Stachman se sirvió otro trago. Incluso bebiendo del vaso, parte del vino se le derramaba por la barbilla y le bajaba hasta la camisa. Olía como un hombre que llevara meses sin bañarse.

 

—Mi esposa —dijo—, aún estoy enamorado de ella. Deme el teléfono, por favor.

 

Le di el teléfono. Marcó un número.

 

—¿Claire? ¿Oye, Claire…?

 

Colgó el teléfono.

 

—¿Qué pasó? —pregunté.

 

—Lo de siempre. Colgó. Oiga, vámonos de aquí, vámonos a un bar. Llevo demasiado tiempo en esta maldita habitación. Necesito salir.

 

—Pero es que está lloviendo. Hace una semana que está lloviendo. Las calles están inundadas.

 

—Eso a mí no me importa. Quiero salir. Lo más probable es que en este momento ella esté cogiendo con un tipo. Probablemente tenga puestos los zapatos de tacón. Yo no dejaba que se los quitara nunca.

 

Ayudé a Bernard Stachman a enfundarse un viejo abrigo marrón. Le faltaban todos los botones. Estaba tieso de mugre. No era un abrigo de Los Ángeles. Era grueso y pesado, debía proceder de Chicago o de Denver y debía datar de los años treinta.

 

Luego, cogimos las muletas y bajamos laboriosamente la escalera. Bernard llevaba una botella de moscatel en un bolsillo. Llegamos a la entrada y me aseguró que podía cruzar solo la acera y subir al coche. Mi coche estaba aparcado a cierta distancia de la cuneta.

 

Cuando corría dando la vuelta al coche para entrar por el otro lado, oí un grito y a continuación un chapoteo.

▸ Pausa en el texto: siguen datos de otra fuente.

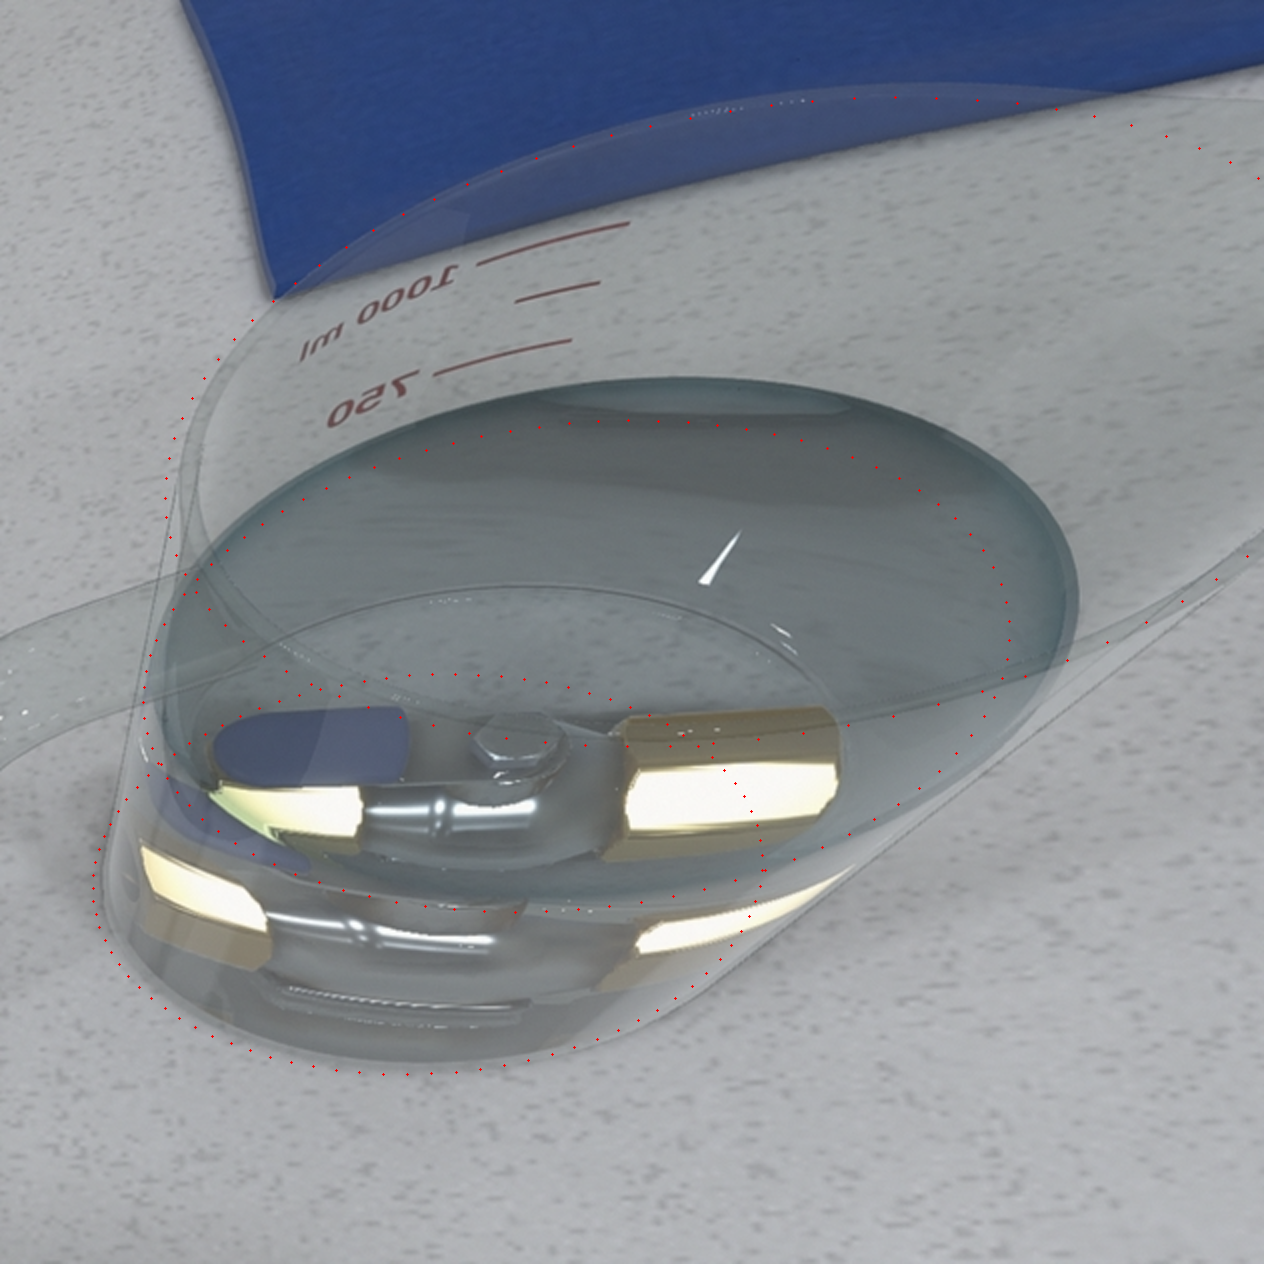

Estaba lloviendo, llovía mucho. Di otra vez corriendo la vuelta; Bernard se las había arreglado para caerse y quedar encajado en el suelo entre el coche y la acera. El agua le corría por encima. Estaba sentado y el agua lo desbordaba, le cubría los pantalones, le daba en los costados; las muletas flotaban torpemente en su regazo.

 

—No se preocupe —dijo—. Váyase y déjeme.

 

—Pero, por Dios, Barney.

 

—En serio. Váyase. Déjeme. Mi mujer no me quiere.

 

—No es su mujer, Barney. Están divorciados.

 

—A otro perro con ese hueso.

 

—Vamos, Barney, lo ayudaré a levantarse.

 

—No, no. No se moleste. Se lo digo en serio. Usted váyase. Emborráchese sin mí.

 

Lo levanté, abrí la portezuela y lo coloqué en el asiento delantero. Estaba empapado. El agua le caía a chorros. Luego rodeé el coche y me coloqué al volante, a su lado. Barney destapó la botella de moscatel, bebió un trago y me la pasó. Bebí un trago. Luego puse el coche en marcha y salí, mirando por el parabrisas, entre la lluvia, buscando un bar en el que pudiéramos entrar y no vomitar en cuanto le echáramos una ojeada al hediondo urinario.